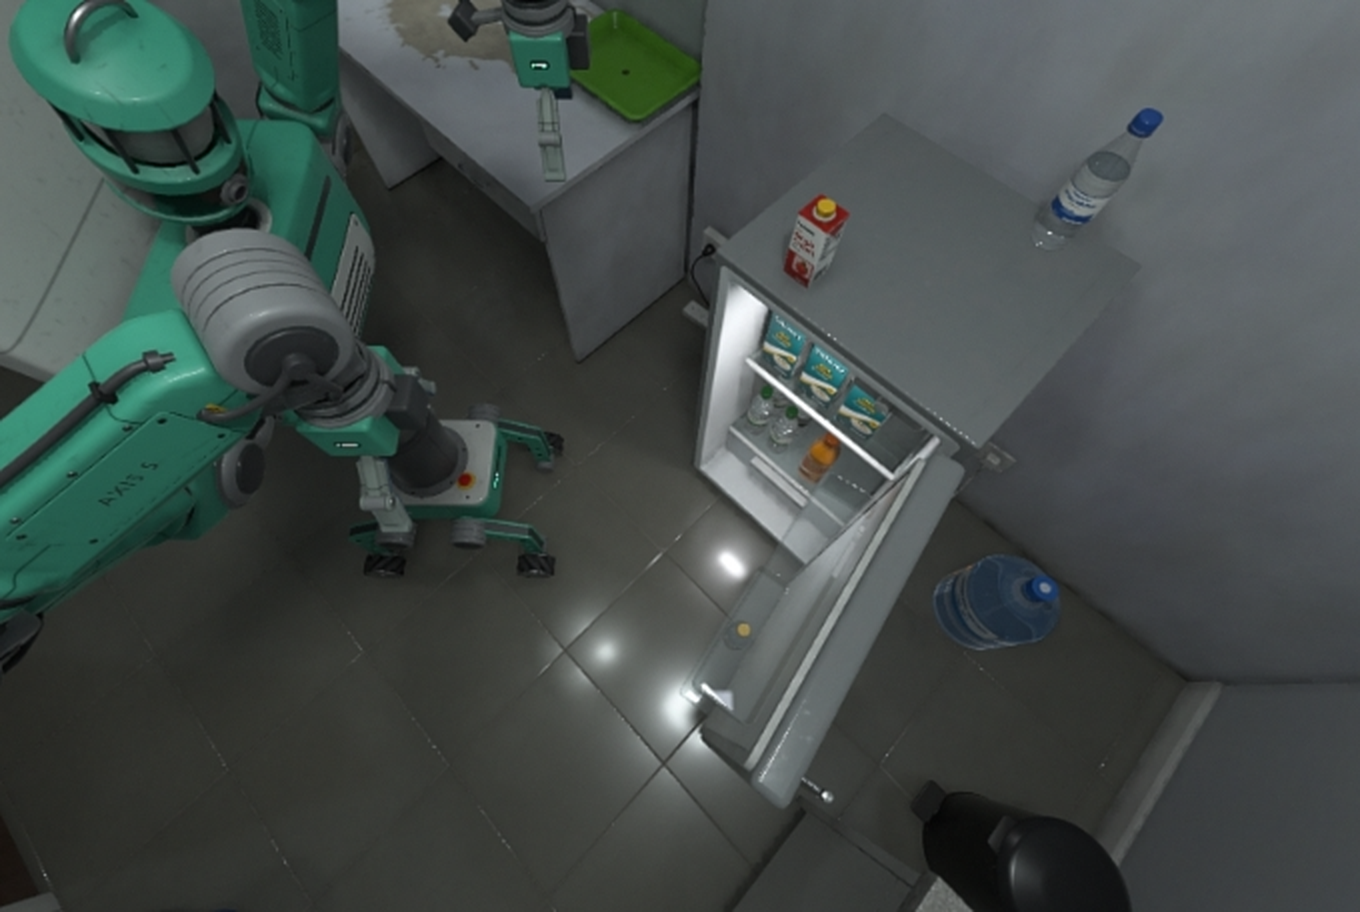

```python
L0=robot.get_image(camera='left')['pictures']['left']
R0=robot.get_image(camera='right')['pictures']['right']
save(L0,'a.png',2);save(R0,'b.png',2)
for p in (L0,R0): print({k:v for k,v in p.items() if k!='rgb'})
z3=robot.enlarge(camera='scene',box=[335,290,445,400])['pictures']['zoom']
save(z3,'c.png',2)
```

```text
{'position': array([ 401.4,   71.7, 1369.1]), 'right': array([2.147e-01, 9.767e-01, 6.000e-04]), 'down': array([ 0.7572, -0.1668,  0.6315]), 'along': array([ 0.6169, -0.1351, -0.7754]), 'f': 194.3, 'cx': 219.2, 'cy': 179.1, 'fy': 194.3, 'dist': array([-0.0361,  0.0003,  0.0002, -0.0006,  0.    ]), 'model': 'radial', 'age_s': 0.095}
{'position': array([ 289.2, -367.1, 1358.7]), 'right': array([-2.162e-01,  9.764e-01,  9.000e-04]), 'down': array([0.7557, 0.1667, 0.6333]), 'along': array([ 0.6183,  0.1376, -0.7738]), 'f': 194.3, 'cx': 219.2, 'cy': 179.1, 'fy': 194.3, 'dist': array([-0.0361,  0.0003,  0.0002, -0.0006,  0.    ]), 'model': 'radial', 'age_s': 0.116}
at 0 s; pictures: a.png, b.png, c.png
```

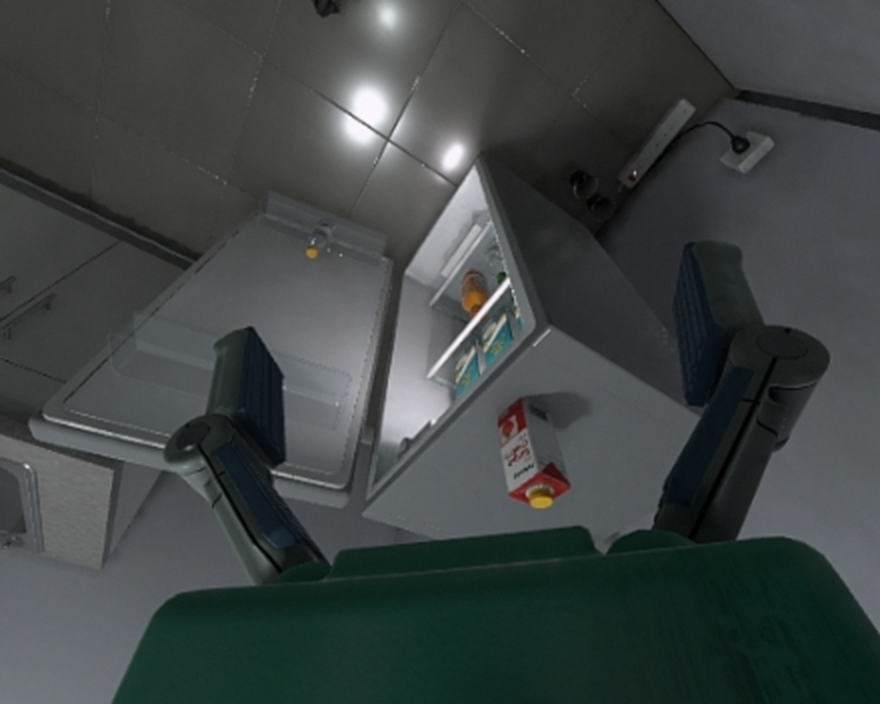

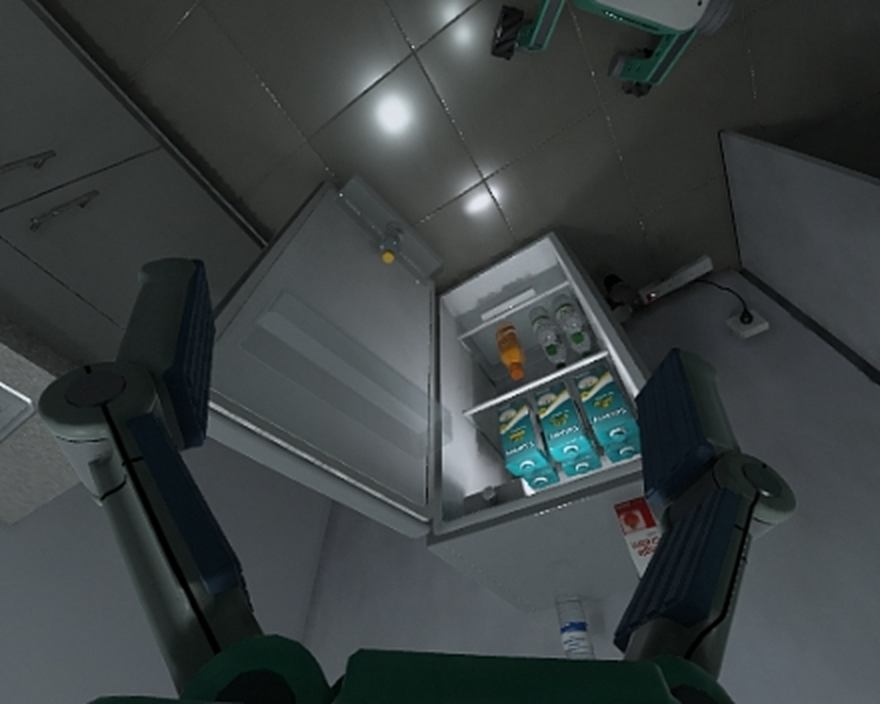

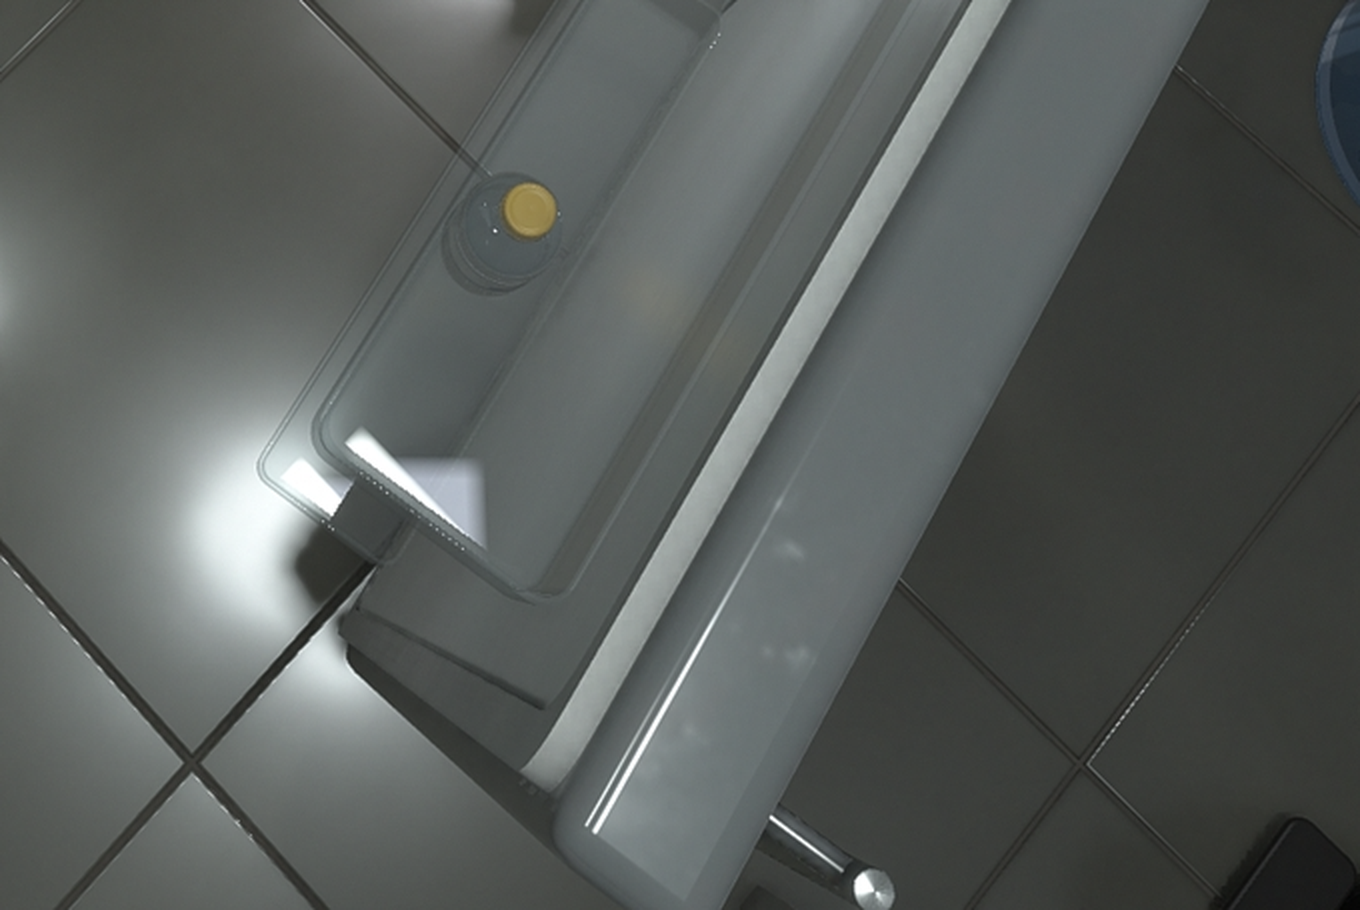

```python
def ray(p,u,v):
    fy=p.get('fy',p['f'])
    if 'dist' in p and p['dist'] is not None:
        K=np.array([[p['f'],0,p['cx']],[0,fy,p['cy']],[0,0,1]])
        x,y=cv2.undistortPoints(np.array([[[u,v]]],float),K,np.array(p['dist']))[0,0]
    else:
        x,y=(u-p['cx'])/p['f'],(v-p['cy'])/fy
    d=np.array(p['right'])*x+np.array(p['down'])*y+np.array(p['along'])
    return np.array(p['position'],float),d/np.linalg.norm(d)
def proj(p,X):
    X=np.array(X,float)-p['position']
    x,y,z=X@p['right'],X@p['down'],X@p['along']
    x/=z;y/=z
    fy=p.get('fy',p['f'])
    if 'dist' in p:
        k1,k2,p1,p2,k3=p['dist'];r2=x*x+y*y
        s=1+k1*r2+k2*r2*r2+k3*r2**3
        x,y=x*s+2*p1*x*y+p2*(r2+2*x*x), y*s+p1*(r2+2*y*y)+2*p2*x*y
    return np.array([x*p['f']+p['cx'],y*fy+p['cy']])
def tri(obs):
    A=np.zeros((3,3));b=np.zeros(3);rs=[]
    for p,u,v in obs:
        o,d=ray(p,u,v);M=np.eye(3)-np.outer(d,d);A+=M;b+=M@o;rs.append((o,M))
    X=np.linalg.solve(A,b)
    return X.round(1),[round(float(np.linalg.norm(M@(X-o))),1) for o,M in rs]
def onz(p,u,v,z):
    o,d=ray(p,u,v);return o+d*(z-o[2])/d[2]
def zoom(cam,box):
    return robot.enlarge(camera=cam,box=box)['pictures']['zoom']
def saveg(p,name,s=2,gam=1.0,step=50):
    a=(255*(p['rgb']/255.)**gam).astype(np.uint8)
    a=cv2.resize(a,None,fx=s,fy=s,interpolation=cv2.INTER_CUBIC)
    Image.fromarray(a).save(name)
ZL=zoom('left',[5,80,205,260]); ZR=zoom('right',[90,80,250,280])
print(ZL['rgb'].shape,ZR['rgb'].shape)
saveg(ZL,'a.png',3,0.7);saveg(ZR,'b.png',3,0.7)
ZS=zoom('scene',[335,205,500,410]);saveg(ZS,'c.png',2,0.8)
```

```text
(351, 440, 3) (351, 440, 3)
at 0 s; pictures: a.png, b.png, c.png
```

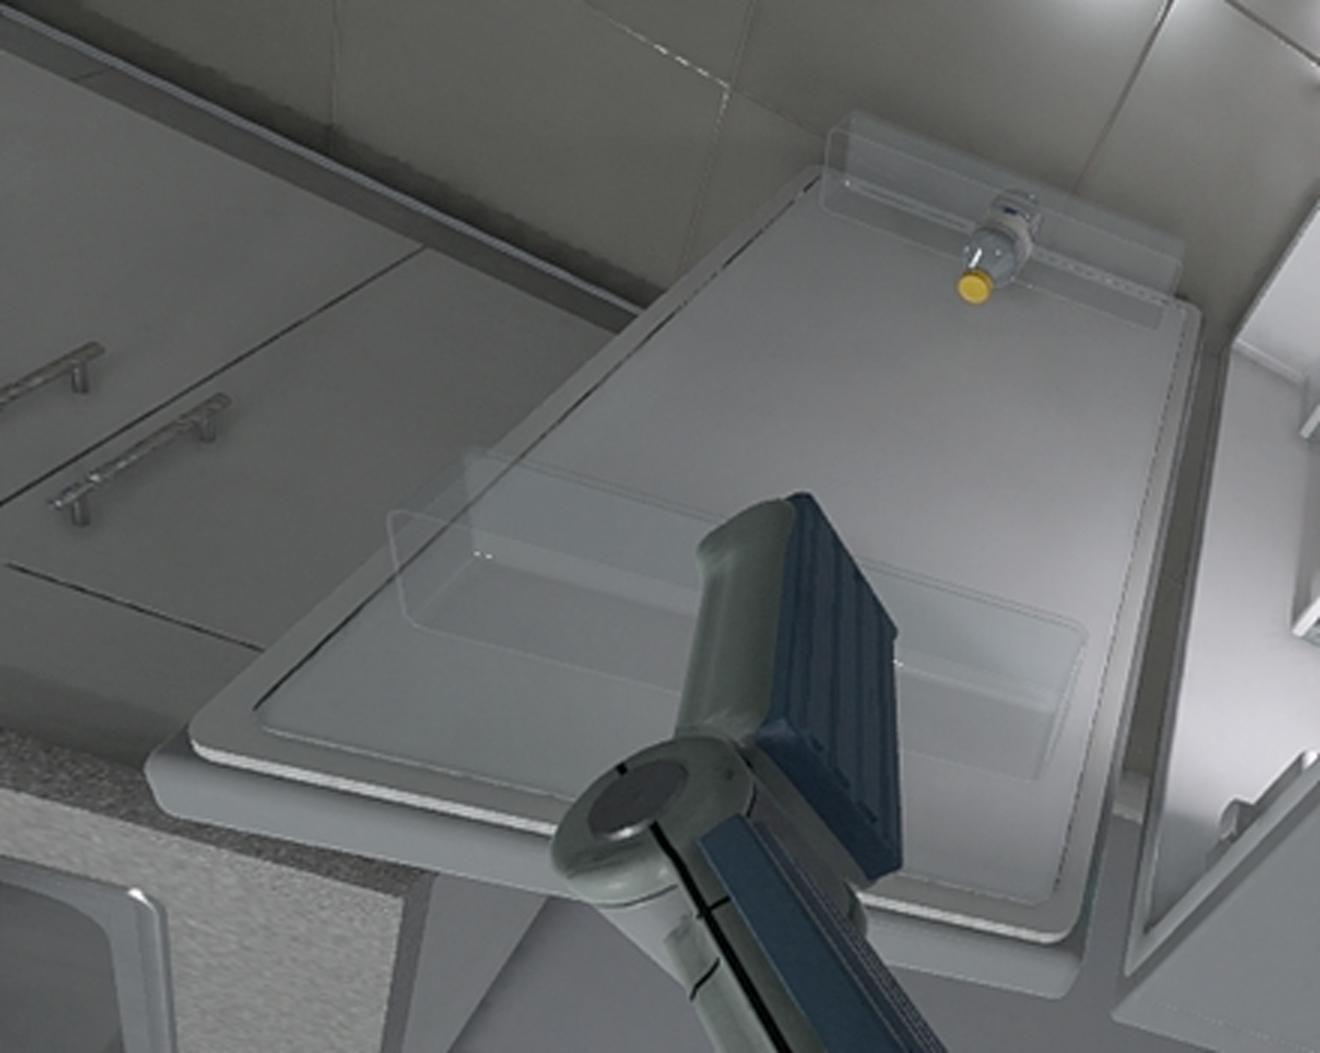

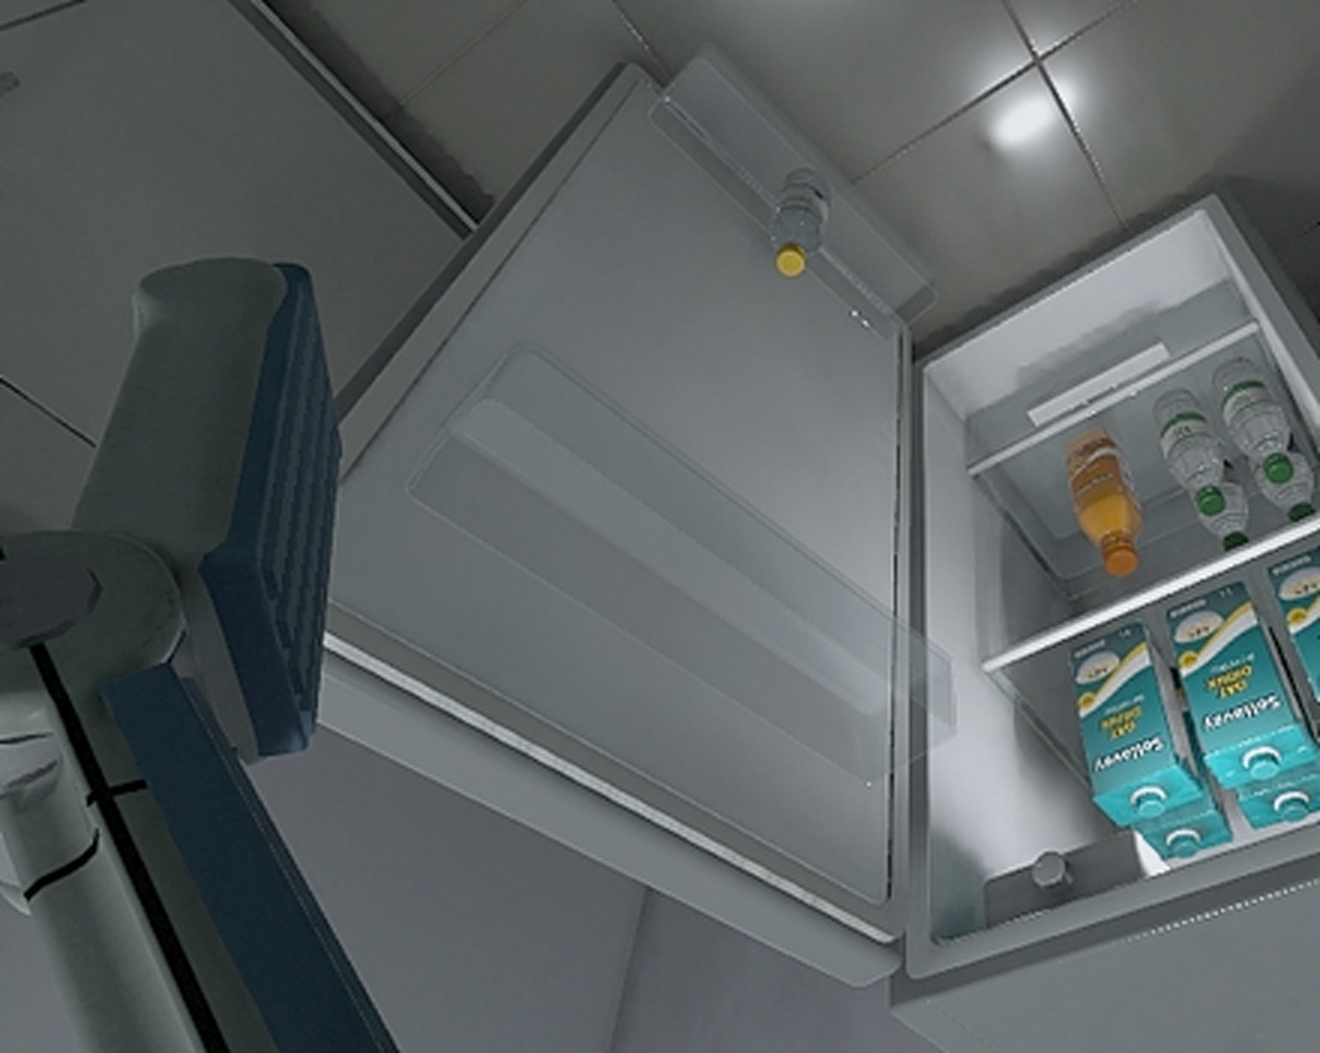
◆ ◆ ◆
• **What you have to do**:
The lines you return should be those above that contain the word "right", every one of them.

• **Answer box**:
R0=robot.get_image(camera='right')['pictures']['right']
{'position': array([ 401.4,   71.7, 1369.1]), 'right': array([2.147e-01, 9.767e-01, 6.000e-04]), 'down': array([ 0.7572, -0.1668,  0.6315]), 'along': array([ 0.6169, -0.1351, -0.7754]), 'f': 194.3, 'cx': 219.2, 'cy': 179.1, 'fy': 194.3, 'dist': array([-0.0361,  0.0003,  0.0002, -0.0006,  0.    ]), 'model': 'radial', 'age_s': 0.095}
{'position': array([ 289.2, -367.1, 1358.7]), 'right': array([-2.162e-01,  9.764e-01,  9.000e-04]), 'down': array([0.7557, 0.1667, 0.6333]), 'along': array([ 0.6183,  0.1376, -0.7738]), 'f': 194.3, 'cx': 219.2, 'cy': 179.1, 'fy': 194.3, 'dist': array([-0.0361,  0.0003,  0.0002, -0.0006,  0.    ]), 'model': 'radial', 'age_s': 0.116}
    d=np.array(p['right'])*x+np.array(p['down'])*y+np.array(p['along'])
    x,y,z=X@p['right'],X@p['down'],X@p['along']
ZL=zoom('left',[5,80,205,260]); ZR=zoom('right',[90,80,250,280])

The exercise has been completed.